7.24 Nutrition at Starbucks, Part I. The scatterplot below shows the relationship between the number of calories and amount of carbohydrates (in grams) Starbucks food menu items contain. Since Starbucks only lists the number of calories on the display items, we are interested in predicting the amount of carbs a menu item has based on its calorie content.
As calories increase, the carbohydrates also increase.
Calorie is the explanatory variable and carbs are the response variable.
Fitting a regression line will allow us to predict or estimate the number of carbohydrates in a certain menu item based on the number of calories.
The data probably meet the conditions of fitting to a least squares line, though it is not certain that it would be a good fit.
7.26 Body measurements, Part III. Exercise 7.15 introduces data on shoulder girth and height of a group of individuals. The mean shoulder girth is 107.20 cm with a standard deviation of 10.37 cm. The mean height is 171.14 cm with a standard deviation of 9.41 cm. The correlation between height and shoulder girth is 0.67.
y = β0 + β1 * x
β1 = Sy/Sx * R
Sy <- 9.41
Sx <- 10.37
R <- 0.67
x <- 107.20
y <- 171.14
B1 <- (Sy/Sx)*R
B1## [1] 0.6079749
B0 <- y - B1 * x
B0## [1] 105.9651
The equation of the regression line is:
y = 105.97 + 0.6079 * x
The slope is the change in shoulder girth per change in height or for every 1 cm in shoulder girth there is 0.6079cm in height.
The intercept is the height in cm when the girth is 0.
R2 <- R^2
R2## [1] 0.4489
R squared is 0.4489 so then 44.89% of the variation in height is explained by shoulder girth.
x <- 100
y <- 105.97 + 0.6079 * x
y## [1] 166.76
ei = yi − ŷ
yi <- 160
yhat <- 166.76
ei <- yi - yhat
ei## [1] -6.76
The residual is -6.76cm which means that the actual height is -6.76cm less than the predicted height.
The shoulder girth range in the data does not include 56cm so this would be outside of the predictions of the model.
7.30 Cats, Part I. The following regression output is for predicting the heart weight (in g) of cats from their body weight (in kg). The coefficients are estimated using a dataset of 144 domestic cats.
β0 = −0.357 β1 = 4.034
Therefore y = −0.357 + 4.034⋅x where y is the heart weight and x is the body weight.
The intercept means that for a body weight of 0 kg, the average heart weight is -0.357 grams.
The slope shows that for a change of body weight in kilogram, the average heart weight of a cat increases by 4.034 grams.
R squared is 64.66% which means that the linear model describes 64.66% of the variation in the heart weight.
R <- 0.6466
R <- R^0.5
R## [1] 0.8041144
The correlation coefficient is 0.8041144.
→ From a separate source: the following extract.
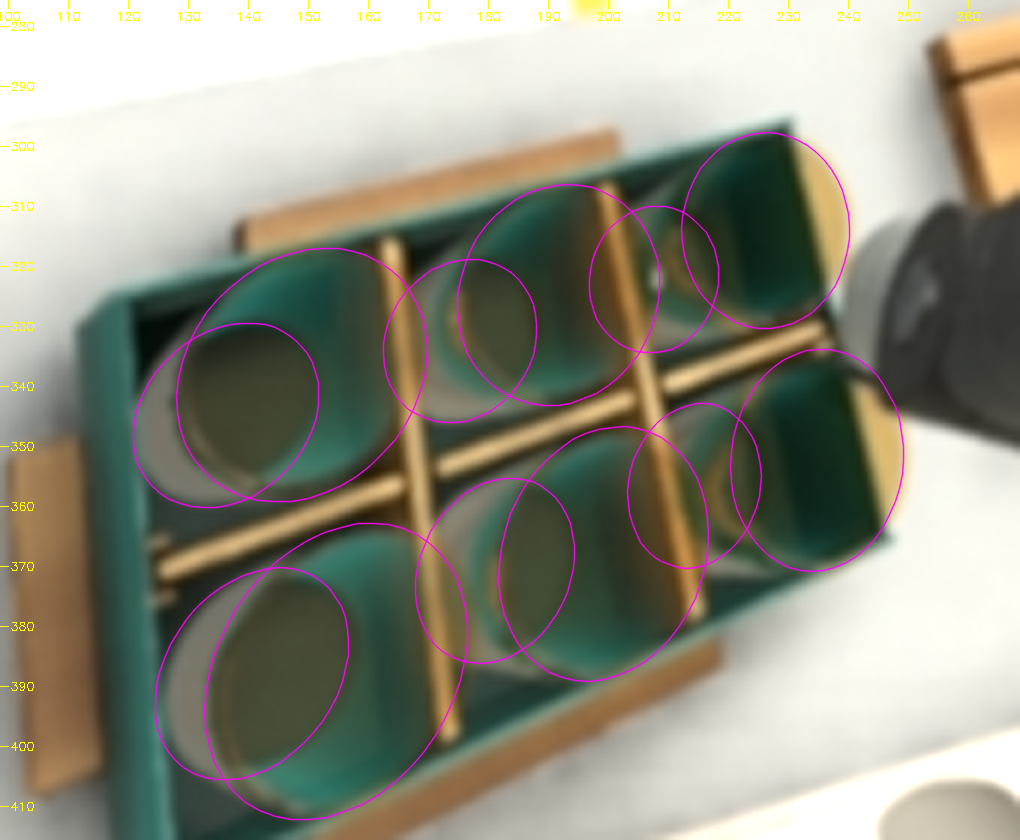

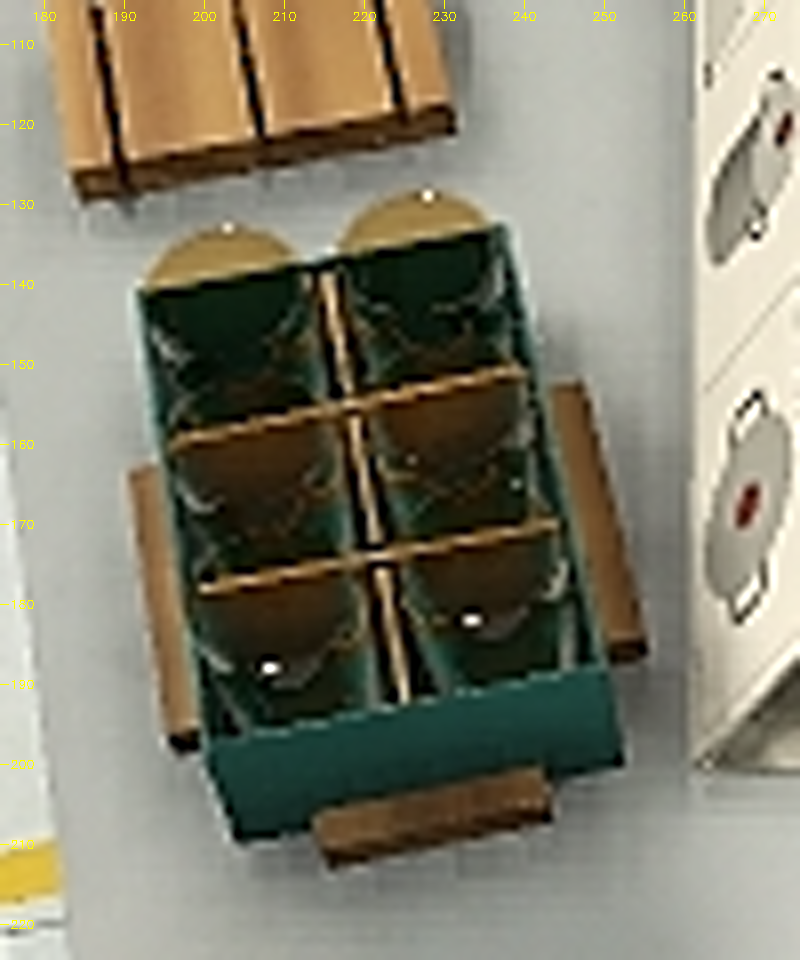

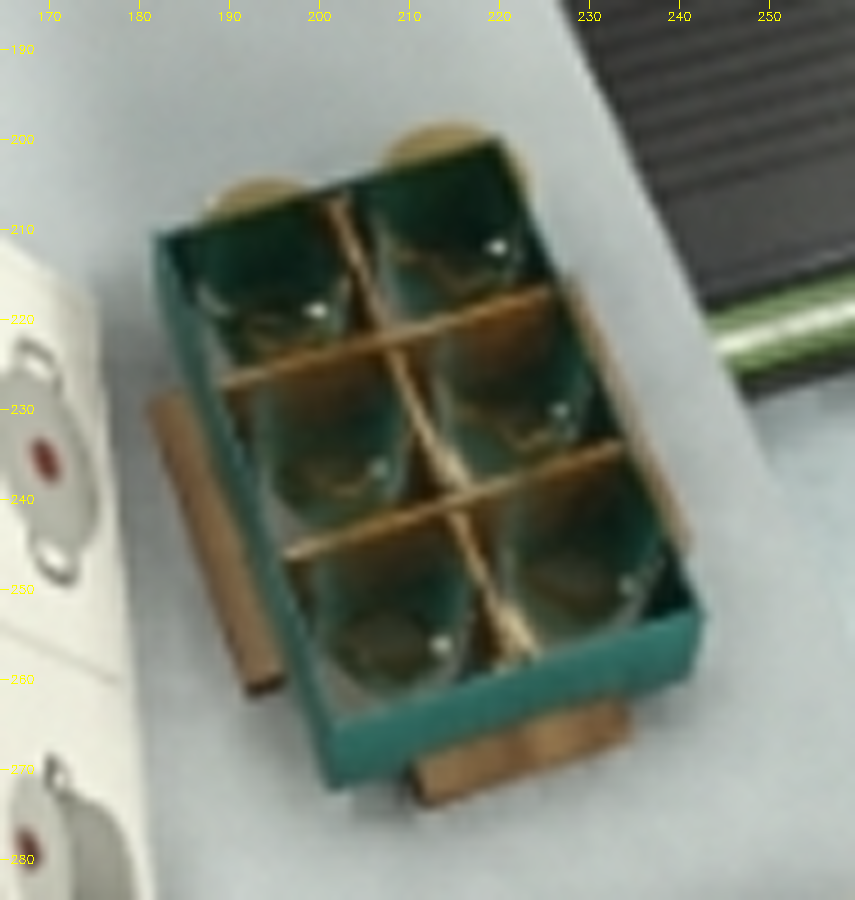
7.40 Rate my professor. Many college courses conclude by giving students the opportunity to evaluate the course and the instructor anonymously. However, the use of these student evaluations as an indicator of course quality and teaching effectiveness is often criticized because these measures may reflect the influence of non-teaching related characteristics, such as the physical appearance of the instructor. Researchers at University of Texas, Austin collected data on teaching evaluation score (higher score means better) and standardized beauty score (a score of 0 means average, negative score means below average, and a positive score means above average) for a sample of 463 professors. The scatterplot below shows the relationship between these variables, and also provided is a regression output for predicting teaching evaluation score from beauty score.
B0 <- 4.010
x<- -0.0883
y<- 3.9983
B1 <- (y - B0)/x
B1## [1] 0.1325028
The slope is 0.1325028.
In order for the slope to be positive β1 needs to be > 0. Since β1=Sy/Sx*R and Sy>0 and Sx>0 the slope must be positive.
The conditions are likely met for linear regression.